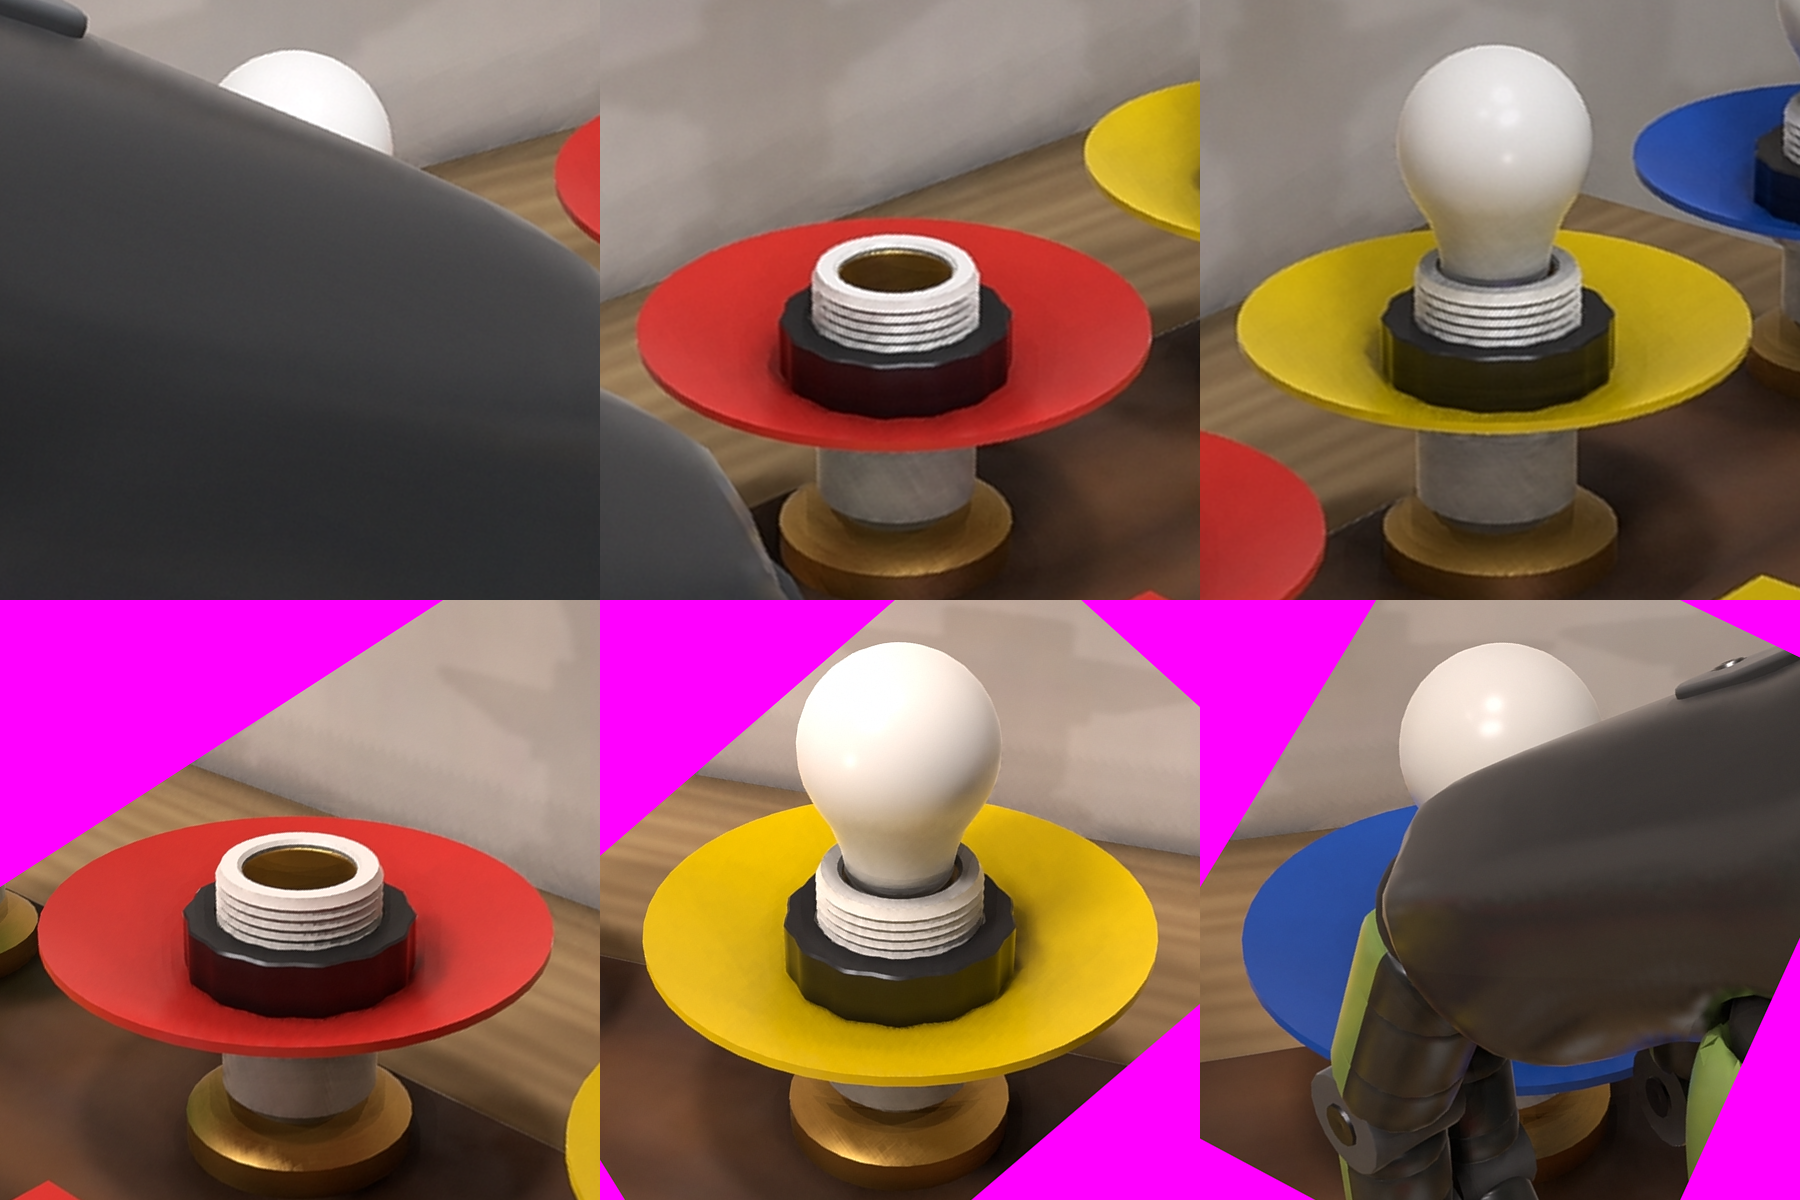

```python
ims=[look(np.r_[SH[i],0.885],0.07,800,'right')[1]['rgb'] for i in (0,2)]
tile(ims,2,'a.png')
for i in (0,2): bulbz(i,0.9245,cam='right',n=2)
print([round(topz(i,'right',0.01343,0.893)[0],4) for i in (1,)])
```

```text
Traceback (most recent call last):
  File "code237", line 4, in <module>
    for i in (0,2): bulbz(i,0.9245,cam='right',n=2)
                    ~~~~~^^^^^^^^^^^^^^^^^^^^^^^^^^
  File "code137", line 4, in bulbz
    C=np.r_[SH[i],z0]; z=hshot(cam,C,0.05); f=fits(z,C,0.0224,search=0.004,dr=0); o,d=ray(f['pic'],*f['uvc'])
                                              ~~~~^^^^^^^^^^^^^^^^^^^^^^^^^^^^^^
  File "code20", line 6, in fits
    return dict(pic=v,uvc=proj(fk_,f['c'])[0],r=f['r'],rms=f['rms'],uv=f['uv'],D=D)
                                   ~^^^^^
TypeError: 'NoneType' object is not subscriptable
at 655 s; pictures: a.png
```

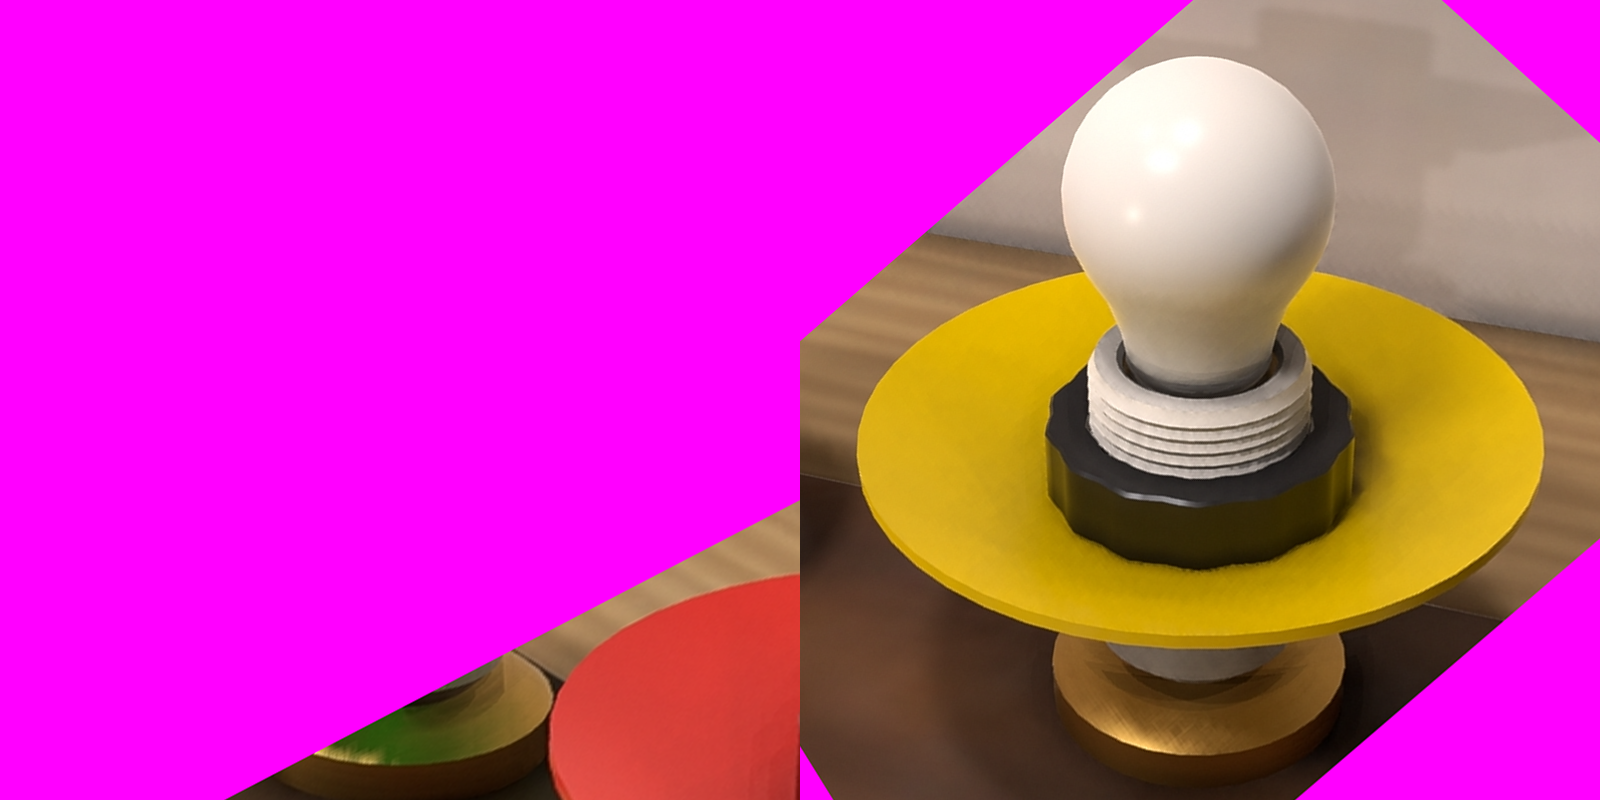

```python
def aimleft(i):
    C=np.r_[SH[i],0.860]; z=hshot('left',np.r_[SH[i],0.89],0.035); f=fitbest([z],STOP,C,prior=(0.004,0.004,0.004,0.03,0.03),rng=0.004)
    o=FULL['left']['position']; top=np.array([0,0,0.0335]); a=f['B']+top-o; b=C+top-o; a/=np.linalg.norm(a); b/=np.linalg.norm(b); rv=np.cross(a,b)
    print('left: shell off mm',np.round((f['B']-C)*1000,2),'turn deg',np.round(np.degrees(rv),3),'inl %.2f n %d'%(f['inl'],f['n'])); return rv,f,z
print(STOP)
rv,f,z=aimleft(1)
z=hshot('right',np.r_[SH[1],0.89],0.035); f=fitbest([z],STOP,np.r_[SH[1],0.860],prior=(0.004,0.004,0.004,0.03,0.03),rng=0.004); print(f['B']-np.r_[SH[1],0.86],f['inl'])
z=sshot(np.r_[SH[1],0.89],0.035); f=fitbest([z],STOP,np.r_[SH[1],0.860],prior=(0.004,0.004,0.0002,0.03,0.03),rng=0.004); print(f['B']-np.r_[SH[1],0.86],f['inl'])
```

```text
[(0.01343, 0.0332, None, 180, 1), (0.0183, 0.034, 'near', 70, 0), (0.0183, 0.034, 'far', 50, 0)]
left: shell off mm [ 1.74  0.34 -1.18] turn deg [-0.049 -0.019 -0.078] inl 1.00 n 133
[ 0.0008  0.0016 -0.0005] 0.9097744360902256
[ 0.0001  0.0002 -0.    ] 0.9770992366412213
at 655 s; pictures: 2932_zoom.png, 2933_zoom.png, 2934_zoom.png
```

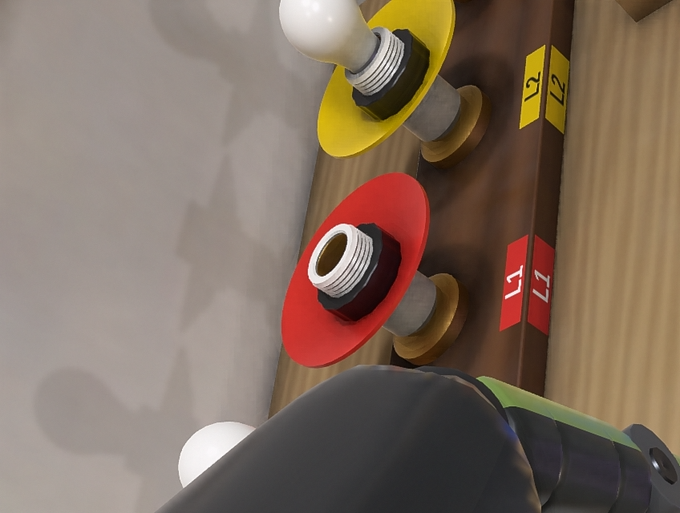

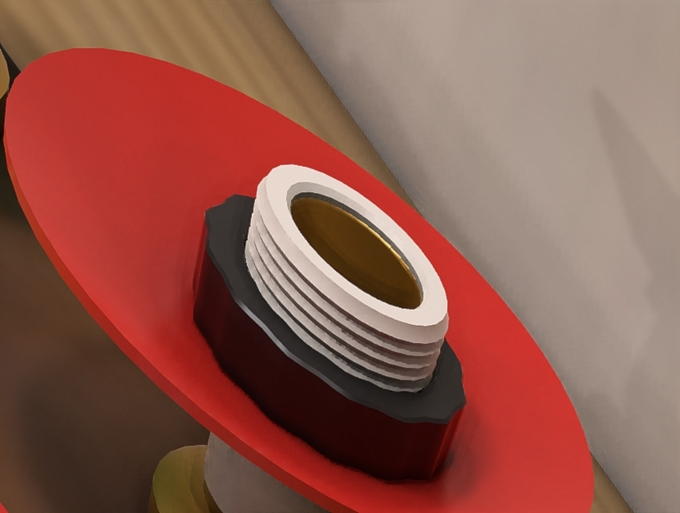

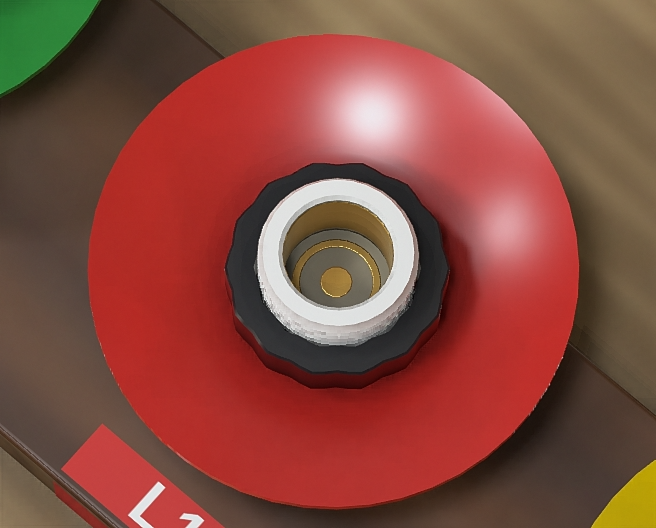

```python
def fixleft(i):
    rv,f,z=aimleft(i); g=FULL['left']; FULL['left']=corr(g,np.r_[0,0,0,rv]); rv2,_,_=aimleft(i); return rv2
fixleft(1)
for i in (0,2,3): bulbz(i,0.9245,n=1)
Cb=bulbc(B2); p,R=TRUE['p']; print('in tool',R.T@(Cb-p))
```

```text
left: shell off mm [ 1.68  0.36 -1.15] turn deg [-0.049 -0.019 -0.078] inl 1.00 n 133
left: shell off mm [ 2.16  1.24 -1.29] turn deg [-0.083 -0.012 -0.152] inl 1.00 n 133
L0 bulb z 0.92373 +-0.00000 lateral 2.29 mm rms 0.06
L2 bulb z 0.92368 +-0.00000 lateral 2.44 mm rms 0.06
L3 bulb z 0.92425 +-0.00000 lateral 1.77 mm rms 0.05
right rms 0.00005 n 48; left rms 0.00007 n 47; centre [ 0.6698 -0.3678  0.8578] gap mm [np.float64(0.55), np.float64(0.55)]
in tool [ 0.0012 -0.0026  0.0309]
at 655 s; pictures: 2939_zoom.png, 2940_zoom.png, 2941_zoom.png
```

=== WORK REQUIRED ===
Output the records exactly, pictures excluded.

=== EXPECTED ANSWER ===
```python
ims=[look(np.r_[SH[i],0.885],0.07,800,'right')[1]['rgb'] for i in (0,2)]
tile(ims,2,'a.png')
for i in (0,2): bulbz(i,0.9245,cam='right',n=2)
print([round(topz(i,'right',0.01343,0.893)[0],4) for i in (1,)])
```

```text
Traceback (most recent call last):
  File "code237", line 4, in <module>
    for i in (0,2): bulbz(i,0.9245,cam='right',n=2)
                    ~~~~~^^^^^^^^^^^^^^^^^^^^^^^^^^
  File "code137", line 4, in bulbz
    C=np.r_[SH[i],z0]; z=hshot(cam,C,0.05); f=fits(z,C,0.0224,search=0.004,dr=0); o,d=ray(f['pic'],*f['uvc'])
                                              ~~~~^^^^^^^^^^^^^^^^^^^^^^^^^^^^^^
  File "code20", line 6, in fits
    return dict(pic=v,uvc=proj(fk_,f['c'])[0],r=f['r'],rms=f['rms'],uv=f['uv'],D=D)
                                   ~^^^^^
TypeError: 'NoneType' object is not subscriptable
at 655 s; pictures: a.png
```


```python
def aimleft(i):
    C=np.r_[SH[i],0.860]; z=hshot('left',np.r_[SH[i],0.89],0.035); f=fitbest([z],STOP,C,prior=(0.004,0.004,0.004,0.03,0.03),rng=0.004)
    o=FULL['left']['position']; top=np.array([0,0,0.0335]); a=f['B']+top-o; b=C+top-o; a/=np.linalg.norm(a); b/=np.linalg.norm(b); rv=np.cross(a,b)
    print('left: shell off mm',np.round((f['B']-C)*1000,2),'turn deg',np.round(np.degrees(rv),3),'inl %.2f n %d'%(f['inl'],f['n'])); return rv,f,z
print(STOP)
rv,f,z=aimleft(1)
z=hshot('right',np.r_[SH[1],0.89],0.035); f=fitbest([z],STOP,np.r_[SH[1],0.860],prior=(0.004,0.004,0.004,0.03,0.03),rng=0.004); print(f['B']-np.r_[SH[1],0.86],f['inl'])
z=sshot(np.r_[SH[1],0.89],0.035); f=fitbest([z],STOP,np.r_[SH[1],0.860],prior=(0.004,0.004,0.0002,0.03,0.03),rng=0.004); print(f['B']-np.r_[SH[1],0.86],f['inl'])
```

```text
[(0.01343, 0.0332, None, 180, 1), (0.0183, 0.034, 'near', 70, 0), (0.0183, 0.034, 'far', 50, 0)]
left: shell off mm [ 1.74  0.34 -1.18] turn deg [-0.049 -0.019 -0.078] inl 1.00 n 133
[ 0.0008  0.0016 -0.0005] 0.9097744360902256
[ 0.0001  0.0002 -0.    ] 0.9770992366412213
at 655 s; pictures: 2932_zoom.png, 2933_zoom.png, 2934_zoom.png
```




```python
def fixleft(i):
    rv,f,z=aimleft(i); g=FULL['left']; FULL['left']=corr(g,np.r_[0,0,0,rv]); rv2,_,_=aimleft(i); return rv2
fixleft(1)
for i in (0,2,3): bulbz(i,0.9245,n=1)
Cb=bulbc(B2); p,R=TRUE['p']; print('in tool',R.T@(Cb-p))
```

```text
left: shell off mm [ 1.68  0.36 -1.15] turn deg [-0.049 -0.019 -0.078] inl 1.00 n 133
left: shell off mm [ 2.16  1.24 -1.29] turn deg [-0.083 -0.012 -0.152] inl 1.00 n 133
L0 bulb z 0.92373 +-0.00000 lateral 2.29 mm rms 0.06
L2 bulb z 0.92368 +-0.00000 lateral 2.44 mm rms 0.06
L3 bulb z 0.92425 +-0.00000 lateral 1.77 mm rms 0.05
right rms 0.00005 n 48; left rms 0.00007 n 47; centre [ 0.6698 -0.3678  0.8578] gap mm [np.float64(0.55), np.float64(0.55)]
in tool [ 0.0012 -0.0026  0.0309]
at 655 s; pictures: 2939_zoom.png, 2940_zoom.png, 2941_zoom.png
```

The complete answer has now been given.